Parameters of bundleQuery:

• tbl is a table;

• dt is the date value in the filter condition;

• dtColName is the name of the date column in the filter condition;

• mt is the mt value in the filter condition;

• mtColName is the names of the mt column and sort column in the filter condition;

• filterColValues is a tuple that specifies other values in the filter condition. Each vector of the tuple represents a filter condition, and the elements of the vector are the filtering values;

• filterColNames is a vector that indicates the column names in the filter condition.

Call bundleQuery to generate a SQL statement:

dt = 2020.02.05
dtColName = "dsl"
mt = 52355979
mtColName = "mt"
colNames = `vn`bc`cc`stt`vt
colValues = [50982208 50982208 51180116 41774759, 25 25 25 1180, 814 814 814 333, 11 12 12 3, 2 2 2 116]

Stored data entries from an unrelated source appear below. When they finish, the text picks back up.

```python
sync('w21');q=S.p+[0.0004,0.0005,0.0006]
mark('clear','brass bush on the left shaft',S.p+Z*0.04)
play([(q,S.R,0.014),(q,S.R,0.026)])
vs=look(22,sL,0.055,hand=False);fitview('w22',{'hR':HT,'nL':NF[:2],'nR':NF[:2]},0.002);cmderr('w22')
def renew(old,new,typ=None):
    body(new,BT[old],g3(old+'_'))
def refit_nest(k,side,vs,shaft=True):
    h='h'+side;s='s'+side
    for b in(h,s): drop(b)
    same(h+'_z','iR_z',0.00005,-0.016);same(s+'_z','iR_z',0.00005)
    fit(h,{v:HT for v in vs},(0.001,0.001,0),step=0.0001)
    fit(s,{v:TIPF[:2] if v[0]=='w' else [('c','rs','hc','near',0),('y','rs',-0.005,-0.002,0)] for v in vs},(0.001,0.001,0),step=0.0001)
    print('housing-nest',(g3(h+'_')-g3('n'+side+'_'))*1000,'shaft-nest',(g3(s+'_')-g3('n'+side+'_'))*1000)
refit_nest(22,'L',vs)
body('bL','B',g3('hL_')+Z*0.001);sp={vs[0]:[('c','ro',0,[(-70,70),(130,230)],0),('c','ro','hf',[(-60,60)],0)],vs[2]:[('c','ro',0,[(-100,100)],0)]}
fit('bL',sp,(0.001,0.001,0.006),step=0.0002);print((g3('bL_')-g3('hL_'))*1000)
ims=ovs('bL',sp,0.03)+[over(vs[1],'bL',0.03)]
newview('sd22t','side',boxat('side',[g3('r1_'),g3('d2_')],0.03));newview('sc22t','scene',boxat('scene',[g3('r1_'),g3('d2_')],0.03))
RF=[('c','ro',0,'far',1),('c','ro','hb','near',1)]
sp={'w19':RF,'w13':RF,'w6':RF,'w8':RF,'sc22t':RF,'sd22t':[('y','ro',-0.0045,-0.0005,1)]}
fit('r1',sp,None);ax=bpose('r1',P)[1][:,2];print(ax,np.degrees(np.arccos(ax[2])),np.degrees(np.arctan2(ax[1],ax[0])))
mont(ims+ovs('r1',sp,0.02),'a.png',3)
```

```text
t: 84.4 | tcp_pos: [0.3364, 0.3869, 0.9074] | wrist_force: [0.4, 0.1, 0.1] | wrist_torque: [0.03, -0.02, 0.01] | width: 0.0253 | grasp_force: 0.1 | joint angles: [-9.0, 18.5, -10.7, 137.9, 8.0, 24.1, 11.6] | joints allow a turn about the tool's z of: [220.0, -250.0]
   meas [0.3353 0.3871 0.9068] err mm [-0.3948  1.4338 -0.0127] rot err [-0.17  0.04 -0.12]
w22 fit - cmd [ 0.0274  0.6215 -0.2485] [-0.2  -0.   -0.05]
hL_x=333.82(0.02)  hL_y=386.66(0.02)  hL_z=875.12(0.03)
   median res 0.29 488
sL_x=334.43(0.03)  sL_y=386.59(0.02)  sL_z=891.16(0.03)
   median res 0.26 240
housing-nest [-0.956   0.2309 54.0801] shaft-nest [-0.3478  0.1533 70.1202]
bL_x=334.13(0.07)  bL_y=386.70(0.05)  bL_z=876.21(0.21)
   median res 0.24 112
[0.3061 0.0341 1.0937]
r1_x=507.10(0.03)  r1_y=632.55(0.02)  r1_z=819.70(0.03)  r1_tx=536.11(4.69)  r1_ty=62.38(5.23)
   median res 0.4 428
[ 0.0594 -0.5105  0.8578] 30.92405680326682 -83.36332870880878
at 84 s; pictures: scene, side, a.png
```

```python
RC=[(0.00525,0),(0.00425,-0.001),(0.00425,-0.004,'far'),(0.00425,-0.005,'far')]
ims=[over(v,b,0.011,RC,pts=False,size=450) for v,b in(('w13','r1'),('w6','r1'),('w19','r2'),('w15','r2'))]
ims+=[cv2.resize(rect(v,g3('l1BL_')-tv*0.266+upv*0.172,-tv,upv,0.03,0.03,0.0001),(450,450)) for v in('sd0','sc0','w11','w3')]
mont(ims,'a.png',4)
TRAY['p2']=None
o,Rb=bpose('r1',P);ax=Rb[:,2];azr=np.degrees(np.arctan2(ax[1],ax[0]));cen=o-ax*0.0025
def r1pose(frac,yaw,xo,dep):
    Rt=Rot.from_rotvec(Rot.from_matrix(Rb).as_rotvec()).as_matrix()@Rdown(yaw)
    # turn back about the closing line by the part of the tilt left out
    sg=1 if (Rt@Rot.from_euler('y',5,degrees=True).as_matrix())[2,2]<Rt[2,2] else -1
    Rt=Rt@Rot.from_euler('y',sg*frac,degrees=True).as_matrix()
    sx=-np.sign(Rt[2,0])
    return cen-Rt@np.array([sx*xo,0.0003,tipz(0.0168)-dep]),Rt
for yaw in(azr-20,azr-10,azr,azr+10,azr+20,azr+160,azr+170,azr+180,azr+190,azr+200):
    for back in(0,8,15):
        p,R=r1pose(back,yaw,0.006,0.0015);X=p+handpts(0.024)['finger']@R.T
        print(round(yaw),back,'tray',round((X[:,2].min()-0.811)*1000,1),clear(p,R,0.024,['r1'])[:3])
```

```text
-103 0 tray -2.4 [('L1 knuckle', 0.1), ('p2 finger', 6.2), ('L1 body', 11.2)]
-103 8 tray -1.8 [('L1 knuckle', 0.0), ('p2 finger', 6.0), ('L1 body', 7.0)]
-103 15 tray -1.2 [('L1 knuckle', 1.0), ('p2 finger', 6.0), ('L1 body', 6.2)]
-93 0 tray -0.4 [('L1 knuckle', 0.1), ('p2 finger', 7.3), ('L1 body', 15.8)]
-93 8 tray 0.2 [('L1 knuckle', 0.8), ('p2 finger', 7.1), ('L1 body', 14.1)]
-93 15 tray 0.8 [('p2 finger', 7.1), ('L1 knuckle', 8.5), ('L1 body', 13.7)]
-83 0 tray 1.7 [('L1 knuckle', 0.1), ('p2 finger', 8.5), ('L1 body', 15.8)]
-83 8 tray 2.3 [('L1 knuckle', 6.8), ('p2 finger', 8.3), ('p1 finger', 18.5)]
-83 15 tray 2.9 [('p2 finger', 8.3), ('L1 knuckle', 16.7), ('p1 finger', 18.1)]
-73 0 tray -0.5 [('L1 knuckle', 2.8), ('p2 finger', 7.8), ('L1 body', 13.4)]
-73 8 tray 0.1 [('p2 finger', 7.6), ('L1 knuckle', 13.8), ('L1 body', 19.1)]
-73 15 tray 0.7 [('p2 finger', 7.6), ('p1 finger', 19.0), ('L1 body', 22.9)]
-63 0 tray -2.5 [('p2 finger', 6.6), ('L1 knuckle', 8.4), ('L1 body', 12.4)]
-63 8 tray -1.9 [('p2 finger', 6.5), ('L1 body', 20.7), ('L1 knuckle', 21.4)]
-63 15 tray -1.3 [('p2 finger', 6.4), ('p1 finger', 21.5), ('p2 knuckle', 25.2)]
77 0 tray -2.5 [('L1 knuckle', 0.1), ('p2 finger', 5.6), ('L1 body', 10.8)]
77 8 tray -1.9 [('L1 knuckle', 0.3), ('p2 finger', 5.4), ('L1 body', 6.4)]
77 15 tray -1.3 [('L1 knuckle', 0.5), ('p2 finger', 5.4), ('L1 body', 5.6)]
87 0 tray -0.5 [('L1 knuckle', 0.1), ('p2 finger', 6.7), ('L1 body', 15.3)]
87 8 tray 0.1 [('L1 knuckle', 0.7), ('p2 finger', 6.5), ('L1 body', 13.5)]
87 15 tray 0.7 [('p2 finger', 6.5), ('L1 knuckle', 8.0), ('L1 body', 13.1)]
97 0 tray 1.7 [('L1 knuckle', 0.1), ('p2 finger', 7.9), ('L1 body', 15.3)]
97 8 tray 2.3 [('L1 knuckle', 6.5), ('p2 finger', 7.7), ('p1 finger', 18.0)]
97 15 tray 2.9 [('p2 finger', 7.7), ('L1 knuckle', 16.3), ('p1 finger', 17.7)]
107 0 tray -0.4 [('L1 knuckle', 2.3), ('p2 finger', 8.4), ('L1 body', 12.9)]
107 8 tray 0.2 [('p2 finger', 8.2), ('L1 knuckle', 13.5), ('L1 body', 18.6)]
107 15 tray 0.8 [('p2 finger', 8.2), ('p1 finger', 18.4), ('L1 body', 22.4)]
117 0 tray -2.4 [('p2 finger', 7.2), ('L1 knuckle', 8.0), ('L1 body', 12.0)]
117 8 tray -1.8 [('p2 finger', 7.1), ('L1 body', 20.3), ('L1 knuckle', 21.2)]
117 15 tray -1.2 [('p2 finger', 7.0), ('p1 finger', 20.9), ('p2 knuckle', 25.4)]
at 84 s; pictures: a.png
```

bundleQuery(t, dt, dtColName, mt, mtColName, colValues, colNames)

Log in as an administrator and execute the following script to define bundleQuery as a function view so that the function can be called after node startup:

addFunctionView(bundleQuery)

Manually coding SQL statements can be time-consuming, and limited in terms of query scalability. This issue can be addressed by dynamically generating SQL statements at runtime through metaprogramming.